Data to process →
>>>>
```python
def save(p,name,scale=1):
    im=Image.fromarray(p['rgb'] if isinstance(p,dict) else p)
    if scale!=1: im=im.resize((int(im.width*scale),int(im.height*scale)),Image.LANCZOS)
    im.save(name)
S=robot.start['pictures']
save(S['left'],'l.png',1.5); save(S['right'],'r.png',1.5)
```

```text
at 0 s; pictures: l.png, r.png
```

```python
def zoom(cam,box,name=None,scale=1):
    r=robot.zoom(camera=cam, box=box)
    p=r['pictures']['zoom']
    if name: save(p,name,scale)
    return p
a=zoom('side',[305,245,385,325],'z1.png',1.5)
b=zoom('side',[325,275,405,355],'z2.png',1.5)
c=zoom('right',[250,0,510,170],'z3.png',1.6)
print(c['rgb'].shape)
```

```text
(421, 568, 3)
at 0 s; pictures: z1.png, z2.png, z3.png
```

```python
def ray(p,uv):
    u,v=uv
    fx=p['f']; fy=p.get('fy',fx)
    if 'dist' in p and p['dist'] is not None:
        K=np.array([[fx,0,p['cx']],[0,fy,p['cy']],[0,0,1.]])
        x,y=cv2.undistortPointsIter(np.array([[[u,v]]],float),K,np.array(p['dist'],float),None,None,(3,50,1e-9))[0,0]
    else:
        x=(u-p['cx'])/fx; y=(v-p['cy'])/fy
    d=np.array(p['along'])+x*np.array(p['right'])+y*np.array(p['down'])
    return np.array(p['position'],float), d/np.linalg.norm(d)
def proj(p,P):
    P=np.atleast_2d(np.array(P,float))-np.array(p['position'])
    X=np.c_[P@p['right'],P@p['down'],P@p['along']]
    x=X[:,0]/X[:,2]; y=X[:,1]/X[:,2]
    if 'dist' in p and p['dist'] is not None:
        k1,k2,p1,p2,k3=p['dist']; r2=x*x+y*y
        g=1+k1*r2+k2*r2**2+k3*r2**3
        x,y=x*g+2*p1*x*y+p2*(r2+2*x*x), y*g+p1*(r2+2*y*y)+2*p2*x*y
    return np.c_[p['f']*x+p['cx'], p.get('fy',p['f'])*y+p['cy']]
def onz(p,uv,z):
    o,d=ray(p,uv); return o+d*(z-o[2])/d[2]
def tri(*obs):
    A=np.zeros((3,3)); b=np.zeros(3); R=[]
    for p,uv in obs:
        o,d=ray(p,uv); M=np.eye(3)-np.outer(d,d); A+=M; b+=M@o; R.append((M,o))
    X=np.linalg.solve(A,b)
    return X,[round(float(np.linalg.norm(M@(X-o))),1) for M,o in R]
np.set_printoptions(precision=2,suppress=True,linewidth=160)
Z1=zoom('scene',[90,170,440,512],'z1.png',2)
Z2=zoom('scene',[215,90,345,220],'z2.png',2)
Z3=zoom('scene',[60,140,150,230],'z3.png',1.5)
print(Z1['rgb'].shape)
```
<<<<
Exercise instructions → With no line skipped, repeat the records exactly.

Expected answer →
```python
def save(p,name,scale=1):
    im=Image.fromarray(p['rgb'] if isinstance(p,dict) else p)
    if scale!=1: im=im.resize((int(im.width*scale),int(im.height*scale)),Image.LANCZOS)
    im.save(name)
S=robot.start['pictures']
save(S['left'],'l.png',1.5); save(S['right'],'r.png',1.5)
```

```text
at 0 s; pictures: l.png, r.png
```

```python
def zoom(cam,box,name=None,scale=1):
    r=robot.zoom(camera=cam, box=box)
    p=r['pictures']['zoom']
    if name: save(p,name,scale)
    return p
a=zoom('side',[305,245,385,325],'z1.png',1.5)
b=zoom('side',[325,275,405,355],'z2.png',1.5)
c=zoom('right',[250,0,510,170],'z3.png',1.6)
print(c['rgb'].shape)
```

```text
(421, 568, 3)
at 0 s; pictures: z1.png, z2.png, z3.png
```

```python
def ray(p,uv):
    u,v=uv
    fx=p['f']; fy=p.get('fy',fx)
    if 'dist' in p and p['dist'] is not None:
        K=np.array([[fx,0,p['cx']],[0,fy,p['cy']],[0,0,1.]])
        x,y=cv2.undistortPointsIter(np.array([[[u,v]]],float),K,np.array(p['dist'],float),None,None,(3,50,1e-9))[0,0]
    else:
        x=(u-p['cx'])/fx; y=(v-p['cy'])/fy
    d=np.array(p['along'])+x*np.array(p['right'])+y*np.array(p['down'])
    return np.array(p['position'],float), d/np.linalg.norm(d)
def proj(p,P):
    P=np.atleast_2d(np.array(P,float))-np.array(p['position'])
    X=np.c_[P@p['right'],P@p['down'],P@p['along']]
    x=X[:,0]/X[:,2]; y=X[:,1]/X[:,2]
    if 'dist' in p and p['dist'] is not None:
        k1,k2,p1,p2,k3=p['dist']; r2=x*x+y*y
        g=1+k1*r2+k2*r2**2+k3*r2**3
        x,y=x*g+2*p1*x*y+p2*(r2+2*x*x), y*g+p1*(r2+2*y*y)+2*p2*x*y
    return np.c_[p['f']*x+p['cx'], p.get('fy',p['f'])*y+p['cy']]
def onz(p,uv,z):
    o,d=ray(p,uv); return o+d*(z-o[2])/d[2]
def tri(*obs):
    A=np.zeros((3,3)); b=np.zeros(3); R=[]
    for p,uv in obs:
        o,d=ray(p,uv); M=np.eye(3)-np.outer(d,d); A+=M; b+=M@o; R.append((M,o))
    X=np.linalg.solve(A,b)
    return X,[round(float(np.linalg.norm(M@(X-o))),1) for M,o in R]
np.set_printoptions(precision=2,suppress=True,linewidth=160)
Z1=zoom('scene',[90,170,440,512],'z1.png',2)
Z2=zoom('scene',[215,90,345,220],'z2.png',2)
Z3=zoom('scene',[60,140,150,230],'z3.png',1.5)
print(Z1['rgb'].shape)
```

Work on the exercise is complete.